Be Mindful of Plurals!
Pay attention to the numbers. In our example on one of the unit requirements of CHCECE032, this single unit requirement calls for the students to complete the tasks at least once on two different babies under 12 months of age. Having students complete the tasks listed twice on just 1 baby won’t cut it.
Mind the numbers. In our CHCECE032 example, one unit requirement asks students to complete the tasks at least once with two different babies under 12 months old. Doing the tasks twice with one baby won’t suffice.
Complete Compliance or Not Competent
Observe the lists. As mentioned above, if students perform only half the tasks listed, it’s non-compliant. Each assessment item must address all requirements, or the student is not yet competent and the assessment tool is non-compliant.
Can you be more specific?
Provide More Detail
Each assessment item should have clear and specific benchmark answers to guide the assessor’s judgment on the student’s competence. Therefore, it’s important that your instructions do not confuse students or assessors. For instance:
What kind of information can be included in a work package?
What types of information can be included in a work package?
The answer might include:
Required resources
Corresponding costs
Length of activities
Assigned functions and responsibilities
If an assessment item demands multiple answers, specify how many answers a student must provide. This ensures your assessment is reliable, and the evidence gathered is valid.
The same applies to assessment items with double-barrelled questions or questions that ask for more than one answer simultaneously. These can confuse both students and assessors, as illustrated in the example below:
Name a hazard and/or environmental issue in the work area and pick the most effective hazard control hierarchy.

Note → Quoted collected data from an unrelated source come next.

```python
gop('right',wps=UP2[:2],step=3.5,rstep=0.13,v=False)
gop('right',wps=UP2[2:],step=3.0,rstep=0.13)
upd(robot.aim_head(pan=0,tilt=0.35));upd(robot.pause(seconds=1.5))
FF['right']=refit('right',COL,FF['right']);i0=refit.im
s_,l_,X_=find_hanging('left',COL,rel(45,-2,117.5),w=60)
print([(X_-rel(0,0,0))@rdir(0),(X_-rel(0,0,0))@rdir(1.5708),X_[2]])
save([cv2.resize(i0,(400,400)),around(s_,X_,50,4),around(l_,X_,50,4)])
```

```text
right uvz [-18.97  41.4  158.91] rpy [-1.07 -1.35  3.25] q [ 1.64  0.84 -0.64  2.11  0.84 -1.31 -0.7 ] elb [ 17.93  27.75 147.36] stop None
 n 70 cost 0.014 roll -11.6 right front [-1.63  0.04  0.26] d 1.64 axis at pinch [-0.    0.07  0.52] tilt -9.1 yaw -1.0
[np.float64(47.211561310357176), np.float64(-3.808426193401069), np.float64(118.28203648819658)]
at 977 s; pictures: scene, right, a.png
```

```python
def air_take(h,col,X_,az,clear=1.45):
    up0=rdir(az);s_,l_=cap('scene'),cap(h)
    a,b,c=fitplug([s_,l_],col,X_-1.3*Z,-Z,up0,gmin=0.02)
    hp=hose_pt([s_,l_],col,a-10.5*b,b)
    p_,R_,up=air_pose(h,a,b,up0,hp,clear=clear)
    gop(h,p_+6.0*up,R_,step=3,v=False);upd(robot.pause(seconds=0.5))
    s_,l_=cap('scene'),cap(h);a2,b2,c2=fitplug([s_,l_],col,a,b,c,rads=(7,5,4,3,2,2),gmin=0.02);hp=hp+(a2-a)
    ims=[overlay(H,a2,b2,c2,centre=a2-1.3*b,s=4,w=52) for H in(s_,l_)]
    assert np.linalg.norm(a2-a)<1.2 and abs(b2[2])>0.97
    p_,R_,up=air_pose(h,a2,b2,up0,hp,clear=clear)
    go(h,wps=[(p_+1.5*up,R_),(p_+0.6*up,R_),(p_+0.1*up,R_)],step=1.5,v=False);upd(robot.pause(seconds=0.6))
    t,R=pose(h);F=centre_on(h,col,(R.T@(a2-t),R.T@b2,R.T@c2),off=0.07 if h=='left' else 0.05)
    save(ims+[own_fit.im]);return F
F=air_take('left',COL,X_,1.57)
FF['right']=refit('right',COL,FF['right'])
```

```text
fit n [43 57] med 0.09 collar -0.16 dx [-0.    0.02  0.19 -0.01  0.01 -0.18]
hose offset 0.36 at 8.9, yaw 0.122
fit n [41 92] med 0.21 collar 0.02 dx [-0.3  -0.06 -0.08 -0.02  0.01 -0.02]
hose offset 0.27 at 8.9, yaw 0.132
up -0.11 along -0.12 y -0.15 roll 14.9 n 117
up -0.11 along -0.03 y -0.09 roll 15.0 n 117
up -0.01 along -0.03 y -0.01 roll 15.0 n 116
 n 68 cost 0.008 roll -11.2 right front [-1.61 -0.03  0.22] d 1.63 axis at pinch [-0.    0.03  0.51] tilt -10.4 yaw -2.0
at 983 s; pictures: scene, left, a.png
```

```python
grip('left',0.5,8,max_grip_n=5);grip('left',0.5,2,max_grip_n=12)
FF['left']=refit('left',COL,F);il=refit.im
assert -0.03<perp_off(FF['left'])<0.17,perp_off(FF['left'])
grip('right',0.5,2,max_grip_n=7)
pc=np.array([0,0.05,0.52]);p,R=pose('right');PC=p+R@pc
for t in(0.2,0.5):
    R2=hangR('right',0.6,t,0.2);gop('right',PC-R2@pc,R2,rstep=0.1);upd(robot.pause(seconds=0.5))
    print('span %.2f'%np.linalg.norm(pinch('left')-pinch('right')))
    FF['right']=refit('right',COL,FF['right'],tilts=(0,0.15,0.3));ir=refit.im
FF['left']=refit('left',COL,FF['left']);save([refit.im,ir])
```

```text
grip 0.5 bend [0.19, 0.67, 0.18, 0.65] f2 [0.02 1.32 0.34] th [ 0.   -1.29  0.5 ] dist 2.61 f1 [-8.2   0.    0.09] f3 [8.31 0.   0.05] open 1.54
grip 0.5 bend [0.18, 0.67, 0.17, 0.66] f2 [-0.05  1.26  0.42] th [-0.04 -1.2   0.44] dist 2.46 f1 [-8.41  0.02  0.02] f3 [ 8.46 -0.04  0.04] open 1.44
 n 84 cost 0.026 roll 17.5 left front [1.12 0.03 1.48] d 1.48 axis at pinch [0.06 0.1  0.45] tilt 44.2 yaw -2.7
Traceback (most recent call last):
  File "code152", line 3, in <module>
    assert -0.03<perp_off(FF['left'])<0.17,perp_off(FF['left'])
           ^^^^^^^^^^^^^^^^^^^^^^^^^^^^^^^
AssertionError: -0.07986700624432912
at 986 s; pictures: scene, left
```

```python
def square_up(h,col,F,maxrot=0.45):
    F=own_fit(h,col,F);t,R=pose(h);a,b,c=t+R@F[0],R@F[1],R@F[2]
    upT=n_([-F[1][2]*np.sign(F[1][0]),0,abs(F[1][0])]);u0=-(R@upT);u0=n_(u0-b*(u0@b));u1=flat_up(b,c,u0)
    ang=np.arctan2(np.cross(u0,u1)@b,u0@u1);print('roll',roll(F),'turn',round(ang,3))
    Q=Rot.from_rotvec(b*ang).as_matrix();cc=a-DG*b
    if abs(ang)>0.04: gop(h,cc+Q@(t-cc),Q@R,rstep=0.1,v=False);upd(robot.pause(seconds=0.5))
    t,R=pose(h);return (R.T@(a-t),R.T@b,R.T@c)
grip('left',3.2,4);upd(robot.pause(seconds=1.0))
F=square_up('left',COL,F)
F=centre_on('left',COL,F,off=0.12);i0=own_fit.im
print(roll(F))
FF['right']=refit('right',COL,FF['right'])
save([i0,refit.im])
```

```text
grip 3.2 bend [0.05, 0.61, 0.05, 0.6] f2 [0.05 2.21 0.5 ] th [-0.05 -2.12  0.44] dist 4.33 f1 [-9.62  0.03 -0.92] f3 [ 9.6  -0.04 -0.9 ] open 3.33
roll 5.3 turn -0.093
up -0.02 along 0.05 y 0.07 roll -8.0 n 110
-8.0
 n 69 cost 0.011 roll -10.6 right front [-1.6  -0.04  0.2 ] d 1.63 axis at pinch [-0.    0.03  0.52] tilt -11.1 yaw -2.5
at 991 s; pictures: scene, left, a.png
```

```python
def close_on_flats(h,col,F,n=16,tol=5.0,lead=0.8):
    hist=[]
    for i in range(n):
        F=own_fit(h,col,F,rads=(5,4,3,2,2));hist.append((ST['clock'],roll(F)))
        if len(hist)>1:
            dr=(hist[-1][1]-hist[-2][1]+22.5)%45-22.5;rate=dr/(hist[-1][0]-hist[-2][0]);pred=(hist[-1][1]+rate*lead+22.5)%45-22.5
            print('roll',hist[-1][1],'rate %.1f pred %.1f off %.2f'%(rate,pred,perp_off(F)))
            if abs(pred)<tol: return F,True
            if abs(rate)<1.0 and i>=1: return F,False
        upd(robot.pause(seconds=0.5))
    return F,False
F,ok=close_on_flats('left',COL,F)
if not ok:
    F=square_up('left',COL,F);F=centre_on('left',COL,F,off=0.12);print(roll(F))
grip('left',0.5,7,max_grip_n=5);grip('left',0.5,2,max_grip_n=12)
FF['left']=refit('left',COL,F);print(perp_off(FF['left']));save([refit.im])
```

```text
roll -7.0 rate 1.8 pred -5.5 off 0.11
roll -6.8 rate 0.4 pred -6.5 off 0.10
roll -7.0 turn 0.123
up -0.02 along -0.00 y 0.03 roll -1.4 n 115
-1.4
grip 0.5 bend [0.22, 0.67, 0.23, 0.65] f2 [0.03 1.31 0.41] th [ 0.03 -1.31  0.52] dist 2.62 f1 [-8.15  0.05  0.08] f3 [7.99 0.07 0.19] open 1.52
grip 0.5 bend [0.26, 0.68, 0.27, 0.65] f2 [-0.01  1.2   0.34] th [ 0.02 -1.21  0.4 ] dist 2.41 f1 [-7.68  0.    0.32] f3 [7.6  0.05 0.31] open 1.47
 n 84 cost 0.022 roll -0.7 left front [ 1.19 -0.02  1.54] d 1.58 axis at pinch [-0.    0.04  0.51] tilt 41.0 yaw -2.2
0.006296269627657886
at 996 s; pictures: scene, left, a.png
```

Possible answers include, but are not limited to:
Weather conditions – work area isolation, engineering controls, PPE
Work area and ground conditions – eliminating hazards, isolation, engineering
People – isolating, engineering controls, administration
Structural hazards – substitution, isolating, engineering controls
Chemical hazards – isolation, use of engineering controls, administrative controls
Equipment or machinery – isolation, engineering, administrative controls
Avoiding double-barrelled questions makes it easier for students to answer and for assessors to judge competence accurately.
Seeing these requirements, you might think, “Don’t learning resource developers offer audit guarantees?” However, with such guarantees, you must wait for an audit to rectify noncompliance. This affects your compliance history, so it’s better to take a safe and compliant route.